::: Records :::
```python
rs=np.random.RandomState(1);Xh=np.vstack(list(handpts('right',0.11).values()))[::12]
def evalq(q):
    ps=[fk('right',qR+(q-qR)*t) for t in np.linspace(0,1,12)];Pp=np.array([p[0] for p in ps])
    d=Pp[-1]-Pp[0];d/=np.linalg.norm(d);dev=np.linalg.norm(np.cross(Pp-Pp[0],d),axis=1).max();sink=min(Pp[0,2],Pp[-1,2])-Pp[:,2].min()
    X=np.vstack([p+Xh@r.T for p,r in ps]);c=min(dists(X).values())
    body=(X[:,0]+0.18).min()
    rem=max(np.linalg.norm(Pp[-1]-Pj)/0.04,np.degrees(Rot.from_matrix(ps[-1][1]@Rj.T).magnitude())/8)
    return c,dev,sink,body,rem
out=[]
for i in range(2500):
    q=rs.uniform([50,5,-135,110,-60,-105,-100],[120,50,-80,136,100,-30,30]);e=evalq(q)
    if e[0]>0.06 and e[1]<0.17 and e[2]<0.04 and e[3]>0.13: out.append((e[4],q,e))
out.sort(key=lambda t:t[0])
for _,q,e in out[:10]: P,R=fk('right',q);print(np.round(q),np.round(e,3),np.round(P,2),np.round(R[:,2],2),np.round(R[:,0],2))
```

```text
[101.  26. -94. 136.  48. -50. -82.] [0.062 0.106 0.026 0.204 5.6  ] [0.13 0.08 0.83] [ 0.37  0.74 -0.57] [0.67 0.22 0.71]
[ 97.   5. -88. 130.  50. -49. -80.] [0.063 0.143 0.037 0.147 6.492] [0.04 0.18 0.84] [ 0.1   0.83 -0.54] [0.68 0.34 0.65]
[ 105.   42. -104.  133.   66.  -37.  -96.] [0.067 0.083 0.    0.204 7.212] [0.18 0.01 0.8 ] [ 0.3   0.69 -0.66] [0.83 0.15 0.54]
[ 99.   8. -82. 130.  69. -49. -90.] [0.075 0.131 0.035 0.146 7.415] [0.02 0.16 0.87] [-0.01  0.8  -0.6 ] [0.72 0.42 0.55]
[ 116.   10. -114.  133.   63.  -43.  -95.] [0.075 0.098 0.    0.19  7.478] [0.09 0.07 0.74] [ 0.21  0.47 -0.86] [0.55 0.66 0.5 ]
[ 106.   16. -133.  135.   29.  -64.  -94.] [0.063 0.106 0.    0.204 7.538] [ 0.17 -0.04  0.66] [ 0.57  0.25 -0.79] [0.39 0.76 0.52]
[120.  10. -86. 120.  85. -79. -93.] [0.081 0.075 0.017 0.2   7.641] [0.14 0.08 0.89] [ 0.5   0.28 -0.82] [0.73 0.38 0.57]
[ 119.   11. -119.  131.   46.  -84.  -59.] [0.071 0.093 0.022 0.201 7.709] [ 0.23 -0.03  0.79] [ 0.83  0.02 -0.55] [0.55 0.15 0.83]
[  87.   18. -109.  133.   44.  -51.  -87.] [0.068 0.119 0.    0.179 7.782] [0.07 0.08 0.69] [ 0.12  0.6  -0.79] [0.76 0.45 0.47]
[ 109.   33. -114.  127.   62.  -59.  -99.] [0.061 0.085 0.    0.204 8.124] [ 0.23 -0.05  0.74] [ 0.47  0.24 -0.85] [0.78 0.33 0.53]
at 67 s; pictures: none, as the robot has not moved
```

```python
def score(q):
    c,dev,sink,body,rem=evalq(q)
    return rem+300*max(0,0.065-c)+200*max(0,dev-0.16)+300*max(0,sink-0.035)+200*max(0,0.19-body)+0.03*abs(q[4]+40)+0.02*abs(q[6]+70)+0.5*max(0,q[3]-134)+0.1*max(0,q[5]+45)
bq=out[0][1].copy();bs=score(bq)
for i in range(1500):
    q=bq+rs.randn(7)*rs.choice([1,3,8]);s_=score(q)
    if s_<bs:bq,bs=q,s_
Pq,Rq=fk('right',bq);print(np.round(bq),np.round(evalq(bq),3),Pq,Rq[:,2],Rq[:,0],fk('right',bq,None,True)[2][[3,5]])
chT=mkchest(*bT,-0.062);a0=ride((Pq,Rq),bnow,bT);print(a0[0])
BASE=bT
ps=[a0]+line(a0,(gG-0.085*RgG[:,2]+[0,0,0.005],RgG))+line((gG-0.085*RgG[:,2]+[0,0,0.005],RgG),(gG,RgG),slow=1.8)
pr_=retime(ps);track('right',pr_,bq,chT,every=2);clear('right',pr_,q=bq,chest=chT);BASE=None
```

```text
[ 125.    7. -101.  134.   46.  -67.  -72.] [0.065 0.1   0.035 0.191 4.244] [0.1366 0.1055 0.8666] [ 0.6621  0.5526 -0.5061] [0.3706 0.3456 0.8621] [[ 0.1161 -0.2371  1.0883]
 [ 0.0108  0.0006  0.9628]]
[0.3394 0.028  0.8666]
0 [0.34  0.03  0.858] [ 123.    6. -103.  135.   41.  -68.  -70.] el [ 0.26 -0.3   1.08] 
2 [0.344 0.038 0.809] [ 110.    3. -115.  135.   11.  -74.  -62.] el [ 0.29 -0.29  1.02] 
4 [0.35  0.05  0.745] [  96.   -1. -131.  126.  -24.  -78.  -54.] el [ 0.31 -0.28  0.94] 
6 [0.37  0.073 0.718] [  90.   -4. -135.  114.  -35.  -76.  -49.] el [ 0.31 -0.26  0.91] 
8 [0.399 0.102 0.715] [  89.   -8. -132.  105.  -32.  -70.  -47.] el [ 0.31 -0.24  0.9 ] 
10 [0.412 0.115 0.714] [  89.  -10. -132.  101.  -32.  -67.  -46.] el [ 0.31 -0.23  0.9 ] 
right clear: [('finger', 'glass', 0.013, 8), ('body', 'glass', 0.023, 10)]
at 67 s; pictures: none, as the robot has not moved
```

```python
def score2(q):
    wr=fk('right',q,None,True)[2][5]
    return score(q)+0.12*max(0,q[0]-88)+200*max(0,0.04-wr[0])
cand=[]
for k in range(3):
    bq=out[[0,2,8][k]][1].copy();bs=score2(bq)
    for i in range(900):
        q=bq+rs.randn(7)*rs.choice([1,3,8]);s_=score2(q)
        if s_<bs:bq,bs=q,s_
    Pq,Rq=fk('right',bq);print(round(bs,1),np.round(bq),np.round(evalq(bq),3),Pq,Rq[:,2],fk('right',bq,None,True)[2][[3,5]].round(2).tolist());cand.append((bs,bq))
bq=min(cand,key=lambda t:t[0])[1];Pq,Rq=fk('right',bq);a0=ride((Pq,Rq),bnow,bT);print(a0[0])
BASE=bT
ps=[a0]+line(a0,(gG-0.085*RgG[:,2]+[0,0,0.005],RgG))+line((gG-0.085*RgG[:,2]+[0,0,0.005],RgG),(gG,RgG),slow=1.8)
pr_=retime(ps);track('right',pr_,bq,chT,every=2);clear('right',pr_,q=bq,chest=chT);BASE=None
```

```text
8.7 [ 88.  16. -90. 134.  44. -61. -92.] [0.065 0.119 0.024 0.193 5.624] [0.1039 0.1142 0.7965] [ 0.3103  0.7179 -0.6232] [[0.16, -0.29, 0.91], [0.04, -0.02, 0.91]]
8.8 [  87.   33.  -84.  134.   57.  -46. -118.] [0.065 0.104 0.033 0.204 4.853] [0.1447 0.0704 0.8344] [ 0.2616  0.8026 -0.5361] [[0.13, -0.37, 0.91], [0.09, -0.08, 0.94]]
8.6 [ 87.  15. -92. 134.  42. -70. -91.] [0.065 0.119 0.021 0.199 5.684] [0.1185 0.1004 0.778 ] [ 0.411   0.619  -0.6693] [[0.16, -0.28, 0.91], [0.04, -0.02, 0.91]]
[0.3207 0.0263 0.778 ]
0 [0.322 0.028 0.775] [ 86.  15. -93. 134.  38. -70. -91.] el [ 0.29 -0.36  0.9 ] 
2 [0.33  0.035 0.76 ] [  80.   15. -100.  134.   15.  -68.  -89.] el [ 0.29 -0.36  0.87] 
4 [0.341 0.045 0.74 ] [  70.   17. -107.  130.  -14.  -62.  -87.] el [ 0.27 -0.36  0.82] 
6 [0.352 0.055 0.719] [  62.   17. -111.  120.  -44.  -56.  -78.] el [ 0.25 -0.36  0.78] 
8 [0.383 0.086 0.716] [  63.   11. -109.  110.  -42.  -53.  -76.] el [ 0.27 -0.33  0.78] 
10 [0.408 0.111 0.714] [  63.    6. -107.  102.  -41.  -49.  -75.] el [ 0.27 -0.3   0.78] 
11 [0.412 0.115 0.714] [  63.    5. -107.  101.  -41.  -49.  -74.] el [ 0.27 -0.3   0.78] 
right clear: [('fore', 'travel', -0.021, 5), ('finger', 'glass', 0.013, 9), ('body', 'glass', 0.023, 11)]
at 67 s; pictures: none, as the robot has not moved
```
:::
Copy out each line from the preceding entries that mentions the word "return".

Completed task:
    return c,dev,sink,body,rem
    return rem+300*max(0,0.065-c)+200*max(0,dev-0.16)+300*max(0,sink-0.035)+200*max(0,0.19-body)+0.03*abs(q[4]+40)+0.02*abs(q[6]+70)+0.5*max(0,q[3]-134)+0.1*max(0,q[5]+45)
    return score(q)+0.12*max(0,q[0]-88)+200*max(0,0.04-wr[0])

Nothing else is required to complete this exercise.